© Par François BLANCHET
Cette nouvelle édition digitale de Monnaie Magazine va, comme l’édition papier, vous parler de la numismatique, de la collection, de ses coutumes, de ses pratiques et de ses traditions… La culture numismatique est importante, elle va de pair avec la collection. Elle nous permet de pouvoir saisir toute la richesse et la profondeur de la numismatique. Ce mois-ci une question qui reste souvent posée pas nos lecteurs : pourquoi a-t-on frappé des pièces de monnaie à trou ?
Les collectionneurs et les numismates connaissent parfaitement les monnaies de type « Lindauer », qui sont présentes dans tous vos médailliers, comme témoins d’une période importante de notre histoire. Il s’agit de pièces avec un trou central, qui ont été frappées à partir de la Première Guerre Mondiale. Avec des valeurs faciales de 5, 10, 20 et 25 centimes, ces pièces à trou ont été produites de 1914 à 1946. Si beaucoup les collectionnent et les conservent précieusement, peu connaissent en revanche l’origine exacte de ce fameux trou central (ou décentré pour les plus chanceux), qui a pourtant fait la gloire de ces séries très prisées et très recherchées, en particulier en bon état de conservation.
Retour à l’histoire
Le 3 août 1914, le premier conflit mondial débute avec une violence sans limite. La France, certaine d’emporter la guerre en quelques semaines, déchante. Ses troupes s’enlisent, les morts se comptent par milliers. La réalité ne confirme pas les prévisions des chefs militaires et les espoirs de la population sont balayés.
Devant la menace allemande, l’Atelier Monétaire de Paris est délocalisé à Castelsarrasin (sud). La France qui voit les combats meurtriers s’installer sur son sol, a besoin d’argent et de métal pour continuer à se battre, et pour alimenter le front est de notre pays. C’est le fameux « effort de guerre » pour lequel les entreprises et les particuliers vont être sollicités et mis à contribution. De nombreuses solutions sont envisagées pour aider au combat, beaucoup d’idées sont étudiées, aucun secteur de l’économie n’est épargné, pas même les monnaies de circulation.

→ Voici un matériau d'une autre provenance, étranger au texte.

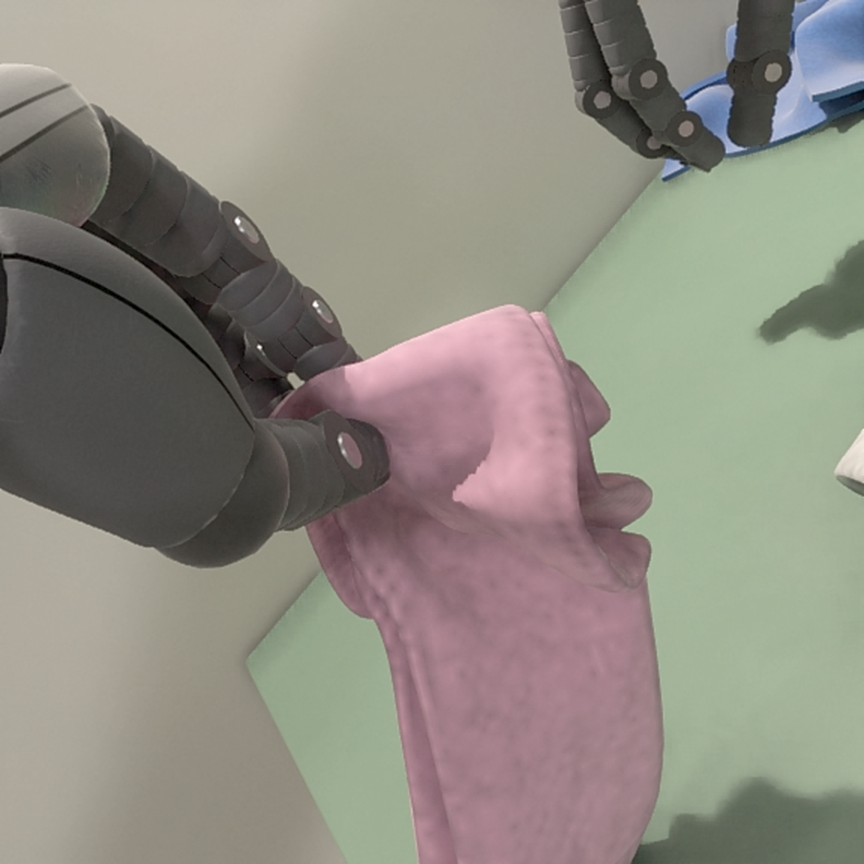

C’est pourquoi, après de nombreux conciliabules d’alcôves, le gouvernement français décide de réduire la quantité de métal utilisé pour fabriquer les pièces de monnaie. A cette époque, charnière de notre histoire collective, la France n’est pas le seul pays à mettre en place un tel procédé, et en 1914, la Belgique décide aussi de se lancer dans la production des pièces à trou.
Après le trou… le métal !
Partant du fait que le trou central de la pièce occupe environ un quart de l’espace rond de la monnaie, le Gouvernement estime qu’à la fabrication, il peut gagner une pièce quand il en fabrique quatre. L’opération est donc lancée en ce sens, et permet effectivement de récupérer du métal. Si l’Etat approuve le procédé, il utilise une communication différente pour justifier l’apparition de monnaies trouées. En effet, la communication officielle explique que c’est pour ne pas confondre ces monnaies avec celles frappées en argent, qu’un trou a été ajouté. Forcément, dans la population l’argument ne convainc pas. Et c’est bel et bien pour contribuer à l’effort de guerre que la fabrication de ces monnaies a été décidée.

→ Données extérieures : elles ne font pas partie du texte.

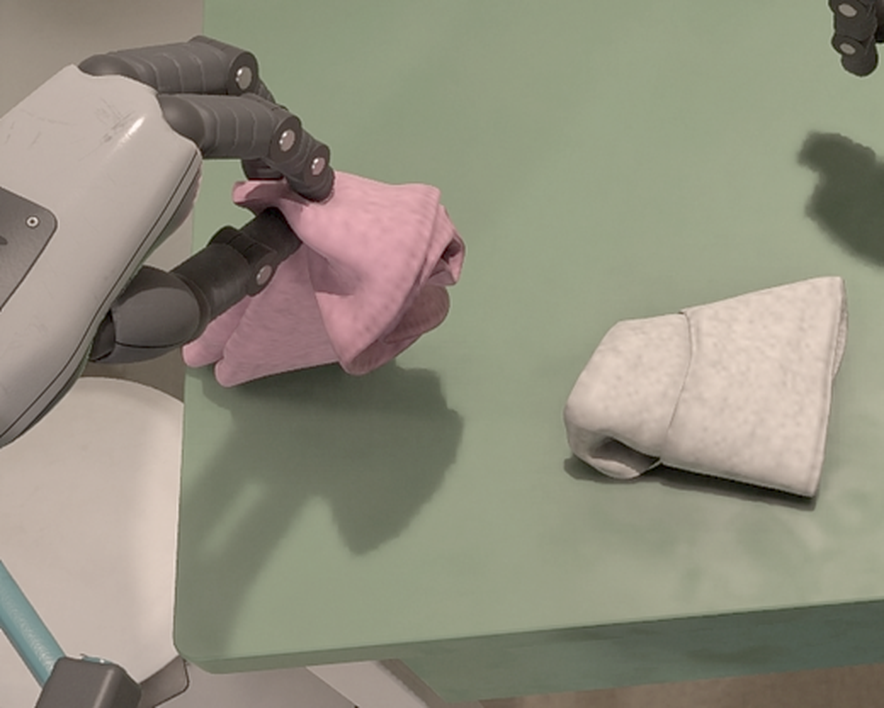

Des économies furent également réalisées sur la qualité du métal utilisé à la frappe des monnaies. Ainsi, le nickel a été remplacé par le cupronickel (alliage de cuivre et de nickel) à partir de 1917, puis par le maillechort (alliage de cuivre, de nickel, et de zinc) à partir de 1938, et enfin par le zinc en 1941.
Gravés et imaginés par Emile Lindauer, ces « sous troués » comme on les a appelés, ont été frappés en grand nombre et ont inondé le marché français, pour perdurer jusqu’à la fin de la Seconde Guerre Mondiale.
Aujourd’hui, ces pièces qui ont été fabriquées de façon massive, restent courantes et se trouvent très facilement en Usure Normale et en Etat Courant. Vous pouvez donc les faire entrer dans vos collections sans difficulté majeure. En revanche, elles sont plus difficiles à trouver en état Superbe ou Neuf. Et là, les prix peuvent grimper ! D’autres variétés sont intéressantes avec des points avant et / ou après la date, des mots soulignés… On trouve aussi de nombreuses pièces fautées, ce qui renforce l’intérêt et la thématique des pièces à trou aux yeux des collectionneurs.